You can set a policy object (must satisfy the interface defined by
mechanize.CookiePolicy), which determines which cookies are
allowed to be set and returned. Use the policy argument to the
CookieJar constructor, or use the .set_policy() method. The
default implementation has some useful switches:
from mechanize import CookieJar, DefaultCookiePolicy as Policy
cookies = CookieJar()
# turn on RFC 2965 cookies, be more strict about domains when setting and
# returning Netscape cookies, and block some domains from setting cookies
# or having them returned (read the DefaultCookiePolicy docstring for the
# domain matching rules here)
policy = Policy(rfc2965=True, strict_ns_domain=Policy.DomainStrict,
blocked_domains=["ads.net", ".ads.net"])
cookies.set_policy(policy)
Optional extras: robots.txt, HTTP-EQUIV, Refresh, Referer
These are implemented as processor classes. Processors are an extension of
urllib2's handlers (now a standard part of urllib2 in Python 2.4):
you just pass them to build_opener() (example code below).
HTTPRobotRulesProcessor
WWW Robots (also called wanderers or spiders) are programs that traverse
many pages in the World Wide Web by recursively retrieving linked pages. This
kind of program can place significant loads on web servers, so there is a standard for a
robots.txt file by which web site operators can request robots to keep
out of their site, or out of particular areas of it. This processor uses the
standard Python library's robotparser module. It raises
mechanize.RobotExclusionError (subclass of
urllib2.HTTPError) if an attempt is made to open a URL prohibited
by robots.txt. XXX ATM, this makes use of code in the
robotparser module that uses urllib - this will
likely change in future to use urllib2.
HTTPEquivProcessor
The <META HTTP-EQUIV> tag is a way of including data
in HTML to be treated as if it were part of the HTTP headers. mechanize can
automatically read these tags and add the HTTP-EQUIV headers to
the response object's real HTTP headers. The HTML is left unchanged.
HTTPRefreshProcessor
The Refresh HTTP header is a non-standard header which is
widely used. It requests that the user-agent follow a URL after a specified
time delay. mechanize can treat these headers (which may have been set in
<META HTTP-EQUIV> tags) as if they were 302 redirections.

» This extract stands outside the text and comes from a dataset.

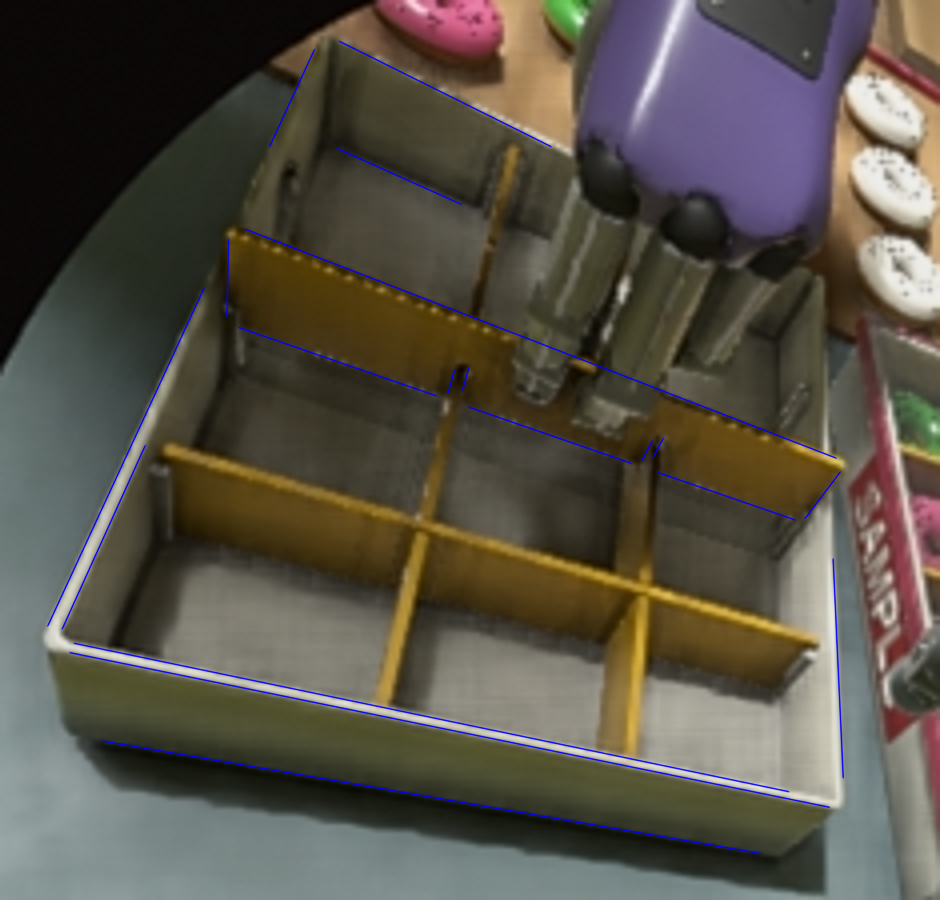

Exactly when and how Refresh headers are handled is configurable
using the constructor arguments.
HTTPRefererProcessor
The Referer HTTP header lets the server know which URL
you've just visited. Some servers use this header as state information, and
don't like it if this is not present. It's a chore to add this header by hand
every time you make a request. This adds it automatically.
NOTE: this only makes sense if you use each processor for a
single chain of HTTP requests (so, for example, if you use a single
HTTPRefererProcessor to fetch a series of URLs extracted from a single page,
this will break). mechanize.Browser does this properly.
import mechanize
cookies = mechanize.CookieJar()
opener = mechanize.build_opener(mechanize.HTTPRefererProcessor,
mechanize.HTTPEquivProcessor,
mechanize.HTTPRefreshProcessor,
)
opener.open("http://www.rhubarb.com/")
Seekable responses
Response objects returned from (or raised as exceptions by)
mechanize.SeekableResponseOpener, mechanize.UserAgent
(if .set_seekable_responses(True) has been called) and
mechanize.Browser() have .seek(),
.get_data() and .set_data() methods:
import mechanize
opener = mechanize.OpenerFactory(mechanize.SeekableResponseOpener).build_opener()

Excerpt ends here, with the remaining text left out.